Le rapport recommande la mise en place d'ici l'été 2021 d'une consultation sur la simplification des règles d'urbanisme commercial qui ne répondent pas à des objectifs environnementaux, pour inciter à privilégier l'utilisation du bâti commercial existant plutôt que la création de nouvelles surfaces. Dans ce domaine, une réflexion sur les évolutions possibles du contenu et de la formulation des critères d'appréciation d'un projet soumis à autorisation est proposée, qui pourrait être confiée à la commission de concertation du commerce (3C).

Le sénateur estime en outre nécessaire de clarifier la notion d'artificialisation et de friche. Il invite à effectuer un recensement des friches, commerciales, artisanales, industrielles (ce que préconisait déjà un rapport de l'Assemblée fin janvier).

Autoriser les secteurs qui le souhaitent à ouvrir le dimanche

Le rapport propose d'assouplir les règles d'ouverture des magasins le dimanche. Le ministre de l'Economie pourrait ainsi autoriser les secteurs d'activité qui le souhaitent à ouvrir, par arrêté, après consultation des fédérations professionnelles et des syndicats. Les commerces situés hors zone touristique internationale pourraient bénéficier d'une dérogation au travail de nuit et ouvrir jusqu'à minuit, s'ils disposent d'un accord d'entreprise, d'une convention ou d'un accord collectif de branche mentionnant les contreparties accordées aux salariés.

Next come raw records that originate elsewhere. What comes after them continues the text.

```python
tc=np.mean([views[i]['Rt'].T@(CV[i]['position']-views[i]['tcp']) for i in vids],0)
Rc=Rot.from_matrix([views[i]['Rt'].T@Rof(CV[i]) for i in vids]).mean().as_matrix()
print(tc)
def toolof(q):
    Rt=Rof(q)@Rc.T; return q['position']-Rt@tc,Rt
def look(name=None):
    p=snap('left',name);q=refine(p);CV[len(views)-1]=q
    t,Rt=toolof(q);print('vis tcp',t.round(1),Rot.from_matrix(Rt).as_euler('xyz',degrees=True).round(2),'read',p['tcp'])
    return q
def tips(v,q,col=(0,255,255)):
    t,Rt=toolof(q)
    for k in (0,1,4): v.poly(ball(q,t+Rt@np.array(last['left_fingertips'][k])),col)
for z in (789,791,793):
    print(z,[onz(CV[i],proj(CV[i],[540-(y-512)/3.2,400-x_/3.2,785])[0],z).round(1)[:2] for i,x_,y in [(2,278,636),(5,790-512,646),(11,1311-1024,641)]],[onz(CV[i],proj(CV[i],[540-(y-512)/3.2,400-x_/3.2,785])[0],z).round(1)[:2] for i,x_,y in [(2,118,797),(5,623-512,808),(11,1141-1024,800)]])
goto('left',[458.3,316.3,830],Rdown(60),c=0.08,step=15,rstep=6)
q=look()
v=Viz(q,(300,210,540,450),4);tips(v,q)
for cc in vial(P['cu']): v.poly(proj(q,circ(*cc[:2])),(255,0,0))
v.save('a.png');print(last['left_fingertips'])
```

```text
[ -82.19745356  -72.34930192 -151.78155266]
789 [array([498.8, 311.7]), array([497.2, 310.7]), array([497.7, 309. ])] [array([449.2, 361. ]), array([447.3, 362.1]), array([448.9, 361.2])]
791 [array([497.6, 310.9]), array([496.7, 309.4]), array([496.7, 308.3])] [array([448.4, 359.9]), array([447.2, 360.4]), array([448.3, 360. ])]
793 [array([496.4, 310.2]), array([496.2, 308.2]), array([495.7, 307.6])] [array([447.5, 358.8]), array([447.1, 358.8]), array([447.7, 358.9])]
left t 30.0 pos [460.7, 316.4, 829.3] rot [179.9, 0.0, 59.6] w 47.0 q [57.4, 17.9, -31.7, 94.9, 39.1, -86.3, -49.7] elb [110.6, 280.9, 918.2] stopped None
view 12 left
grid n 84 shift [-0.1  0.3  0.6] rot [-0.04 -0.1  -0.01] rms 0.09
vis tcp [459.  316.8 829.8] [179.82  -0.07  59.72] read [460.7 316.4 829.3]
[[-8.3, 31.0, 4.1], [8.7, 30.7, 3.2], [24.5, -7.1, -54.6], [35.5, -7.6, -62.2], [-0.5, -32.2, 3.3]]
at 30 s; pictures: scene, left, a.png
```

Le rapport fait enfin un aparté sur les enjeux logistiques estimant qu'il faut "renforcer la sensibilisation des élus locaux" notamment lors de l'élaboration des documents de planification territoriale et "définir une stratégie logistique nationale, déclinée par région et/ou par intercommunalité, associant les élus locaux, les professionnels de la logistique, le réseau consulaire, et les fédérations professionnelles du commerce".